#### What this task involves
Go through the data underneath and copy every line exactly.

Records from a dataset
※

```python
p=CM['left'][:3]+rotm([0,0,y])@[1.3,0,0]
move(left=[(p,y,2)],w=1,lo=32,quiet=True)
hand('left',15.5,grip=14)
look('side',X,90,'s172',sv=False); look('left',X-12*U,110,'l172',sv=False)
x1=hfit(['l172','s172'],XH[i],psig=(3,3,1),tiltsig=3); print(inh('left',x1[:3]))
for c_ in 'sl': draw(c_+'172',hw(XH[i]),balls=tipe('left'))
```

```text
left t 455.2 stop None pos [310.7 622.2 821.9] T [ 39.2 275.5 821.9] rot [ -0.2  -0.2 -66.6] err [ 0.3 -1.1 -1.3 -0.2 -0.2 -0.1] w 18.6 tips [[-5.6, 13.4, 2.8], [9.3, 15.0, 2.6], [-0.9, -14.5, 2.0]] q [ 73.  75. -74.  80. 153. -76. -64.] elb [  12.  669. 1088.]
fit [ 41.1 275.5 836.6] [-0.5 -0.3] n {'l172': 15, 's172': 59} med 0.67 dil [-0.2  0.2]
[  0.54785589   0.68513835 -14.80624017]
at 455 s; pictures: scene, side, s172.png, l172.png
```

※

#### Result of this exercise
```python
p=CM['left'][:3]+rotm([0,0,y])@[1.3,0,0]
move(left=[(p,y,2)],w=1,lo=32,quiet=True)
hand('left',15.5,grip=14)
look('side',X,90,'s172',sv=False); look('left',X-12*U,110,'l172',sv=False)
x1=hfit(['l172','s172'],XH[i],psig=(3,3,1),tiltsig=3); print(inh('left',x1[:3]))
for c_ in 'sl': draw(c_+'172',hw(XH[i]),balls=tipe('left'))
```

```text
left t 455.2 stop None pos [310.7 622.2 821.9] T [ 39.2 275.5 821.9] rot [ -0.2  -0.2 -66.6] err [ 0.3 -1.1 -1.3 -0.2 -0.2 -0.1] w 18.6 tips [[-5.6, 13.4, 2.8], [9.3, 15.0, 2.6], [-0.9, -14.5, 2.0]] q [ 73.  75. -74.  80. 153. -76. -64.] elb [  12.  669. 1088.]
fit [ 41.1 275.5 836.6] [-0.5 -0.3] n {'l172': 15, 's172': 59} med 0.67 dil [-0.2  0.2]
[  0.54785589   0.68513835 -14.80624017]
at 455 s; pictures: scene, side, s172.png, l172.png
```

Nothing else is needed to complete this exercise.